The Rock of Cashel, Tipperary

THE ROCK OF CASHEL arrests the traveller on his road from Limerick to Kilkenny—a remarkable-looking eminence, the only one in an extensive plain, and crowned with a pile of the noblest assemblage of monastic ruins in Ireland. It resembles nothing that we remember except the citadel of Gratz, built on just such a rock, with a town at its base. The ruins are supposed by some to have been both a monastic and a regal edifice; and from the want of regularity in plan, as well as peculiarities in the workmanship and style of ornamenting, appear to have been the work of several periods. The town of Cashel, once the residence of the kings of Munster, has now dwindled into a place of very moderate pretensions. "The want of a navigable river," says Wright, "is the only assignable cause for the desertion of this royal seat, encompassed by a great extent of country, fertile as cupidity could desire, and diversified by gentle undulations. The most ancient structure in the group of buildings on the rock is called Cormac's Chapel, from the founder, Cormac-Mac-Culinan, King of Munster, and Archbishop of Cashel, who flourished in the beginning of the tenth century, and was slain in battle by the Danes.

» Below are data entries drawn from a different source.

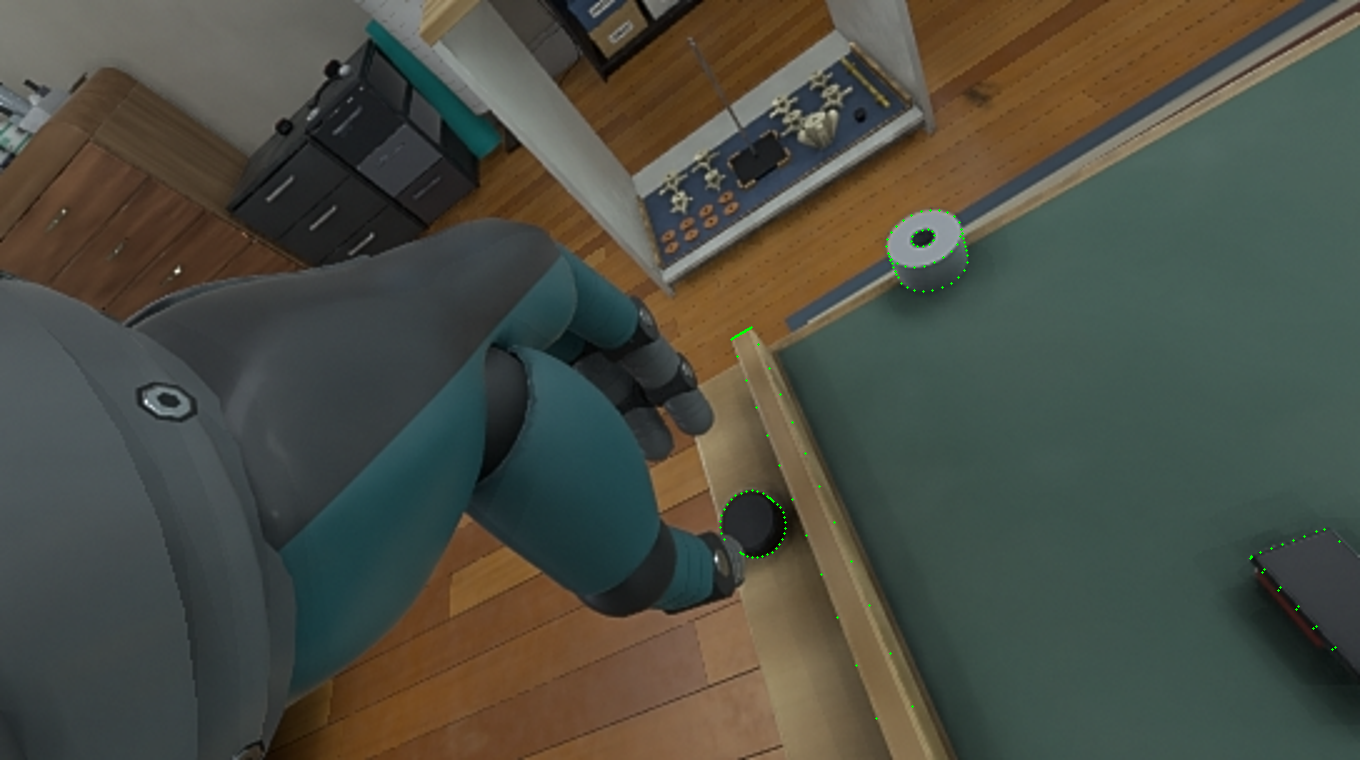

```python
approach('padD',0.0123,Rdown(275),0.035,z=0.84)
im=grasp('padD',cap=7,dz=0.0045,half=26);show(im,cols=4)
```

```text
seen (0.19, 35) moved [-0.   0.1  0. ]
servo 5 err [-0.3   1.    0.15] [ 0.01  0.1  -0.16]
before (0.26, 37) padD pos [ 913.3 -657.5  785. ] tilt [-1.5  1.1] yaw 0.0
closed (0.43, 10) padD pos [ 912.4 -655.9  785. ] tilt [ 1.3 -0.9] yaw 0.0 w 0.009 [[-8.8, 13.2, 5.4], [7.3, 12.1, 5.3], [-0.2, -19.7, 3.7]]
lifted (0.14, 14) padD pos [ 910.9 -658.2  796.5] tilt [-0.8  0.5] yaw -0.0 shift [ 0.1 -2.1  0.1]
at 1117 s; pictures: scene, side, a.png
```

Approach to Cashel from the North

Approach to Cashel from the North

"Cashel was constituted a borough by Archbishop Donat, in 1216; and enclosed by a stone wall, in 1320. Archbishop O'Hedian repaired the several defences, and built a hall for the vicars choral, in the year 1421. The city now returns one member to the imperial parliament.

Rock of Cashel

Rock of Cashel

"The great 'Magician of the North' arrived at Cashel on his way to the metropolis, and being unprepared for a spectacle so magnificent—one so suited to the peculiar habit of his soul—forgot his intended journey, and was found wandering amongst the lone aisles of the cathedral at the approach of night. Another eminent individual, an eloquent candidate for the suffrages of his countrymen, felt the inspiration of the ruined pile that, hanging over his rude forum, told him of the once proud pre-eminence of his country. 'Here,' he exclaimed, 'my cradle was first rocked, and the first object that in my childhood I learned to admire was that noble ruin, an emblem as well as a memorial of Ireland, which ascends before us, at once a temple and a fortress, the seat of religion and nationality, where councils were held, where princes assembled, the scene of courts and of synods, and on which it is impossible to look without feeling the heart at once elevated and touched by the noblest as well as the most solemn recollections.' The effect of such an address upon a people of such an enthusiastic temperament may readily be concluded. The orator obtained the reward of his poetic and eloquent appeal."